JACKSON, Miss. (AP) — Mississippi senators clashed Tuesday before passing a bill to let the state auditor see tax returns to verify the income of people enrolled in Medicaid or other public assistance programs.
Supporters said the plan is designed to ensure people are not receiving benefits if they earn too much money. But critics questioned the timing and said Mississippi is looking for waste in the wrong place.
The debate happened days after Auditor Shad White announced that the former director of the Mississippi Department of Human Services and five other people had been indicted on charges tied to misspending of millions of public dollars that should have been spent to help poor people. White, a Republican, called it the largest public embezzlement case in Mississippi in at least 20 years.
“The timing is awful,” said Republican Sen. Josh Harkins of Flowood, sponsor of the bill that passed Tuesday.
Harkins said he had been working with White since last month on the proposal to verify the income of people receiving Medicaid or aid from two programs administered by the Department of Human Services. One is Temporary Assistance for Needy Families — the program connected to the embezzlement case. The other is Supplemental Nutrition Assistance Program.

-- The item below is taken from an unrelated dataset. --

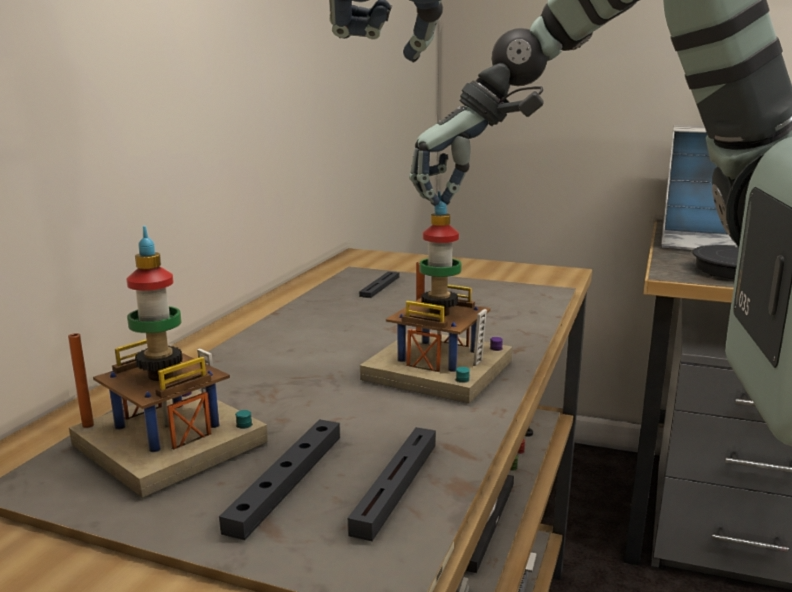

The recipients themselves would not have to provide documents, and not all recipients' tax information would be checked. Harkins said the state Department of Revenue would give the auditor access to tax returns from a sampling of people on each program.

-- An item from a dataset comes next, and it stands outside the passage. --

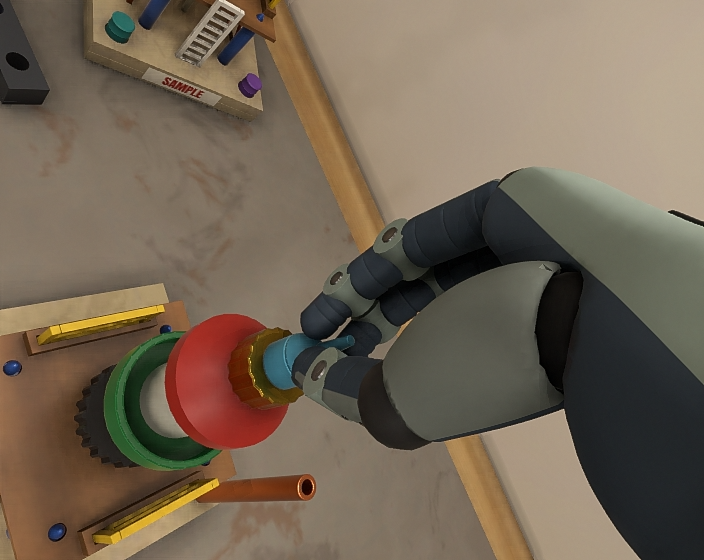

Democratic Sen. John Horhn of Jackson said welfare fraud is more likely to come from providers or staff members of programs than from recipients.
“This is a policy that further punishes the poor, like too many of our policies in this state do,” Horhn said.
Republican Sen. Angela Hill of Picayune said income verification could catch people who lie about how much money they make to receive health coverage or other benefits paid by the public.
“It's not fair nor is it right to a taxpayer of the state of Mississippi if there is one person that should not be getting these taxpayer benefits ... that can build a million-dollar house with a swimming pool at the same time that the taxpayers are paying for their children's medical care,” Hill said.
Senate Bill 2257 passed the Republican-controlled Senate 34-15. All of the yes votes came from Republicans and all of the no votes from Democrats. It was held for the possibility of more Senate debate before it can move to the House for more work. Both chambers must agree on the bill before it can go to the governor.